Mie-tronics supermodes and symmetry breaking in nonlocal metasurfaces

TL;DR

This work develops Mie-tronics as a unified framework that connects diffraction-based and scattering-based views of nonlocal metasurfaces. It shows that symmetry breaking in finite arrays can simultaneously enhance in-plane nonlocal coupling and the quality factor $Q$ of Mie-tronics supermodes, counter to infinite-lattice expectations. The authors reveal that bonding and anti-bonding Mie supermodes arise from multipole interactions beyond Bloch bands and that symmetry-breaking pathways redistribute radiation channels to boost confinement. They also demonstrate that symmetry breaking enables polarization conversion in diffractive nonlocal metasurfaces, linking unit-cell geometry to controllable out-of-plane and in-plane emission. Collectively, the results establish design principles for multi-functional metasurfaces that leverage nonlocality for advanced light manipulation, computation, and emission control, while bridging scattering and diffraction theories through a common Mie-mode basis.

Abstract

It is usually believed that symmetry breaking in photonic systems leads to weaker optical confinement, such as in the case of metasurfaces when bound states in the continuum are replaced by quasi-bound states with lower quality factors (Q factors). Here we show that symmetry breaking can instead enhance light trapping by strengthening in-plane nonlocal coupling pathways. We consider finite-size arrays of optical resonators supporting Mie resonances (a Mie-tronics platform) and employ diffraction and multiple-scattering analyses. We demonstrate that diffractive bands and Mie-tronics supermodes originate from the same underlying Mie resonances but differ fundamentally in their physical nature. Finite arrays exhibit Q-factor enhancement driven by redistributed radiation channels, and reversing the trends predicted by infinite-lattice theories.
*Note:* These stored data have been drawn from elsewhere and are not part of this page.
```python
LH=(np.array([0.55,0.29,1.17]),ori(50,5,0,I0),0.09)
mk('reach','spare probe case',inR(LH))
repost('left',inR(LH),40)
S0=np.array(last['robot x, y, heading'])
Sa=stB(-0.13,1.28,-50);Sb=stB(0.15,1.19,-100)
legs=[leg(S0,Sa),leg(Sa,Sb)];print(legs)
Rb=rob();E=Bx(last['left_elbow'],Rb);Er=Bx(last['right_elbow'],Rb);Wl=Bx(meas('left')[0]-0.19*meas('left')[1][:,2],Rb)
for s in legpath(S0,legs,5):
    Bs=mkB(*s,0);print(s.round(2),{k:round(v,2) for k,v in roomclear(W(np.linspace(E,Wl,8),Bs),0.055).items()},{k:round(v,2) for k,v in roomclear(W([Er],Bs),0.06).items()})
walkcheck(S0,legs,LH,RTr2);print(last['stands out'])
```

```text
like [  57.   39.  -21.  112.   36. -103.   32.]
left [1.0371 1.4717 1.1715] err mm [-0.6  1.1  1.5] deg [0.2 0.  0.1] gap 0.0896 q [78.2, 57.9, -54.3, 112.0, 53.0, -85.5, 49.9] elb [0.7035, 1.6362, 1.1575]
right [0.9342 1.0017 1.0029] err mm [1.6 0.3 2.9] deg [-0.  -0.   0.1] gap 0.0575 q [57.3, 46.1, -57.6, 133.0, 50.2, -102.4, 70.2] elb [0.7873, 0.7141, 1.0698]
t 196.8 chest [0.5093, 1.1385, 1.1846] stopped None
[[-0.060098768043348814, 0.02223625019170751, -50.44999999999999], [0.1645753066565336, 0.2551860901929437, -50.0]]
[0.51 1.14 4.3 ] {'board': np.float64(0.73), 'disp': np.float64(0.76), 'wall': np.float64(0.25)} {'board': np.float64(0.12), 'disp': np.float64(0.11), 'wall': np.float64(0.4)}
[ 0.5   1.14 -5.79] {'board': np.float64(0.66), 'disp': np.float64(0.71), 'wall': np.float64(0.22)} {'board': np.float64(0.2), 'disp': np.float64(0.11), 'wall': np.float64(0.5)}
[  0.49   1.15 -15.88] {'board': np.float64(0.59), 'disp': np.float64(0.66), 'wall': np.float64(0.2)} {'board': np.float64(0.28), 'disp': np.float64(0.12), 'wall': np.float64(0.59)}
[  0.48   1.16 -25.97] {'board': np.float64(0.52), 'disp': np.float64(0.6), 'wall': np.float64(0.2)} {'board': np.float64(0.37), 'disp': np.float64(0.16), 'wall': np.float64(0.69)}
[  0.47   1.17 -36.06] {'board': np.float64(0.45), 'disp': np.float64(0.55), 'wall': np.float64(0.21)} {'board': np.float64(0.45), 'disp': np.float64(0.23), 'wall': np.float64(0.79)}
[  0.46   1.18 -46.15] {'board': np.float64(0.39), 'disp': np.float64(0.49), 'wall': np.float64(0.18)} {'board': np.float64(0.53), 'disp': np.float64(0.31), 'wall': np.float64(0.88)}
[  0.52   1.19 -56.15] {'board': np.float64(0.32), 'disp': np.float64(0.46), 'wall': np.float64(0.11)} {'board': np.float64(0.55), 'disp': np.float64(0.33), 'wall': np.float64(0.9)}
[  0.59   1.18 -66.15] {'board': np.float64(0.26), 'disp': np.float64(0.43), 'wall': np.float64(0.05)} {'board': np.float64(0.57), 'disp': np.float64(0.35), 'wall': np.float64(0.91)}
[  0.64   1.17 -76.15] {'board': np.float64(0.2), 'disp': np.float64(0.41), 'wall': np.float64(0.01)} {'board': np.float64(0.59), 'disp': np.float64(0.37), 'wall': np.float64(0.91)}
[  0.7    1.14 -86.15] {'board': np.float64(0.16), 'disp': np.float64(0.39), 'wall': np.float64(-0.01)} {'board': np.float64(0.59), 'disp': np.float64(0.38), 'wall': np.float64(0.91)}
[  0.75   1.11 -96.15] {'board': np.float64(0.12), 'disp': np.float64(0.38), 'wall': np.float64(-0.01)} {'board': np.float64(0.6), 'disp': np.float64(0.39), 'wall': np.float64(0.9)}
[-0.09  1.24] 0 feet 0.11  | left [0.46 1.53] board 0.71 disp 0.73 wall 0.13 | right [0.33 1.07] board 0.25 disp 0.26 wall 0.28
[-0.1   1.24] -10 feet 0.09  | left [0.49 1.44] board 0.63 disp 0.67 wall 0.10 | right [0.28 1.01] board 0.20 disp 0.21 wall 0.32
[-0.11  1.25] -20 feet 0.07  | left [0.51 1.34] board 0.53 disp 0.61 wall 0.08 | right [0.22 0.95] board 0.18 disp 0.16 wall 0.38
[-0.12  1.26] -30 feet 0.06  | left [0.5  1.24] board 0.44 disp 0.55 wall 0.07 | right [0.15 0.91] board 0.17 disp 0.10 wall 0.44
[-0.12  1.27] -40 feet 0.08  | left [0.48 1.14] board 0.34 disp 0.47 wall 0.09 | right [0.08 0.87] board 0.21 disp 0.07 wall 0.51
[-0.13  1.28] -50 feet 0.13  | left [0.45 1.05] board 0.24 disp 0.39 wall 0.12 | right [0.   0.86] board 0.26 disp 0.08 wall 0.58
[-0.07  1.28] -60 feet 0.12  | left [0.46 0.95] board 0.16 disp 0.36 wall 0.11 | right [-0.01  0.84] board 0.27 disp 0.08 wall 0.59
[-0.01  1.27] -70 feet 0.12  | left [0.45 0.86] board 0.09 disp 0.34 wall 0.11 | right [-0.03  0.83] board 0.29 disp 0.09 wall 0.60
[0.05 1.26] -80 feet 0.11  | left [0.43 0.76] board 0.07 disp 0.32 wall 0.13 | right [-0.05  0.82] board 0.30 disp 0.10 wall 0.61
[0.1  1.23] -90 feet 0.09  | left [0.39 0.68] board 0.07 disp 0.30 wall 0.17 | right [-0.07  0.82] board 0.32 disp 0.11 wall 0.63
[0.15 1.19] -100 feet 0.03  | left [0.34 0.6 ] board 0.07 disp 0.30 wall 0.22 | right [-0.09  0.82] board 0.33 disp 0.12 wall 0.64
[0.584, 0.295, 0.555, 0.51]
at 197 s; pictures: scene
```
We reveal that controlled symmetry breaking opens new electromagnetic coupling channels, enabling polarization conversion in nonlocal metasurfaces. These novel findings establish a unified wave-physics platform linking both scattering and diffraction theories. Also, they outline the design principles for multi-functional metasurfaces that exploit nonlocality for advanced light manipulation, computation, and emission control.

Figures (7)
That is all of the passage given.